I don't say this as a diss on Jim Tressel. Tressel's style couldn't have been more different, but it was hard to argue results. I have to say I sort of feel guilty feeling so good about the program under Meyer, while sort of kicking the Tressel era to the curb so nonchalantly.

And I'm not sure how to reconcile those feelings.

Even after everything that's gone down with Tatgate, I still have a hard time just stepping over the body of work from the last decade and moving on, almost as if it didn't happen. And technically, one season didn't. But between you and me, I still have the Sugar Bowl saved on my DVR, so screw 'em. Granted, there was a requirement to move on, and I think it was easier with the 6-7 bag of ass we had to sit through on top of all the other crap that happened.

But still, something didn't feel right to me in moving on so quickly.

And nothing swept all that tattoo crap, the SI hit job piece by Dohrman, and Gene Smith's incompetence (really, WHY does he still have a job??) away faster than the hiring of Urban Meyer. Meyer was the tonic that ailed us, and we've all drank from the fountain.

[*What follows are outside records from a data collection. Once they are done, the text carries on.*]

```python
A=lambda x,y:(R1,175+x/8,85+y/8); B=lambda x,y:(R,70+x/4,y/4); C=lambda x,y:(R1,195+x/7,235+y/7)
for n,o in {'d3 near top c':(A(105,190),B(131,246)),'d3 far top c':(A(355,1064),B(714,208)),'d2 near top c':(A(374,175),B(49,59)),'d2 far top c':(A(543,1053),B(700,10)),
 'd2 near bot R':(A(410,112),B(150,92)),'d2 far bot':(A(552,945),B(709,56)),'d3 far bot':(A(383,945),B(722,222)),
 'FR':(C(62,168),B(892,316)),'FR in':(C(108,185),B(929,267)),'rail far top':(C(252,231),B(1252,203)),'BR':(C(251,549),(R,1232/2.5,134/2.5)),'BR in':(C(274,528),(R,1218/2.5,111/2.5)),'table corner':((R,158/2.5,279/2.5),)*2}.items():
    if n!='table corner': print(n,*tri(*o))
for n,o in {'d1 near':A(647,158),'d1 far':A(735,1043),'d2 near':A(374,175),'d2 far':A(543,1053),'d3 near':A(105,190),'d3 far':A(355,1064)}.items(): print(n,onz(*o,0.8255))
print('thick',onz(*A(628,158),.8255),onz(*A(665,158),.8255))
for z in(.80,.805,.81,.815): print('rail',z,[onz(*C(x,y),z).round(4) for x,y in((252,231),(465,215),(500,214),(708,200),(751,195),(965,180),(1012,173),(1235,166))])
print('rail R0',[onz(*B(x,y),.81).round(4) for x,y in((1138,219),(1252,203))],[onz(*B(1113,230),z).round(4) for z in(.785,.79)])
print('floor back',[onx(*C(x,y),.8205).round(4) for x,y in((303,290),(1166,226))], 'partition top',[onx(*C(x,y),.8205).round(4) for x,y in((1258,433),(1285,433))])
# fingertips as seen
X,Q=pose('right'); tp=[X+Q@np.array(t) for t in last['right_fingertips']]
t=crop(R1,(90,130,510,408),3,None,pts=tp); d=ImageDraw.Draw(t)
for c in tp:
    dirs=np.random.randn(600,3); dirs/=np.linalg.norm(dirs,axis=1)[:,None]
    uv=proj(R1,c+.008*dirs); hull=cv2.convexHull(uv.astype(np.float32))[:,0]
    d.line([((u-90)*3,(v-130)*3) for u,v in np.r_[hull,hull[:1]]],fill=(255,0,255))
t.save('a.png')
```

Because let's face it, Meyer has a hell of a long way to go to match or surpass Tressel's record---but other than maybe one or two coaches in America, he's very capable of doing it.

And that's part of the draw to Meyer. Championship-caliber coach, an Ohio guy that reveres the program history, and there's a reasonable expectation that he can take Ohio State football to levels that even Jim Tressel couldn't.

So how then, do we embrace the bright future that Meyer seems to promise without forgetting about everything good that happened under Tressel?

I don't have the answer, mind you, I'm just asking the question.

Am I the only guy that feels this way?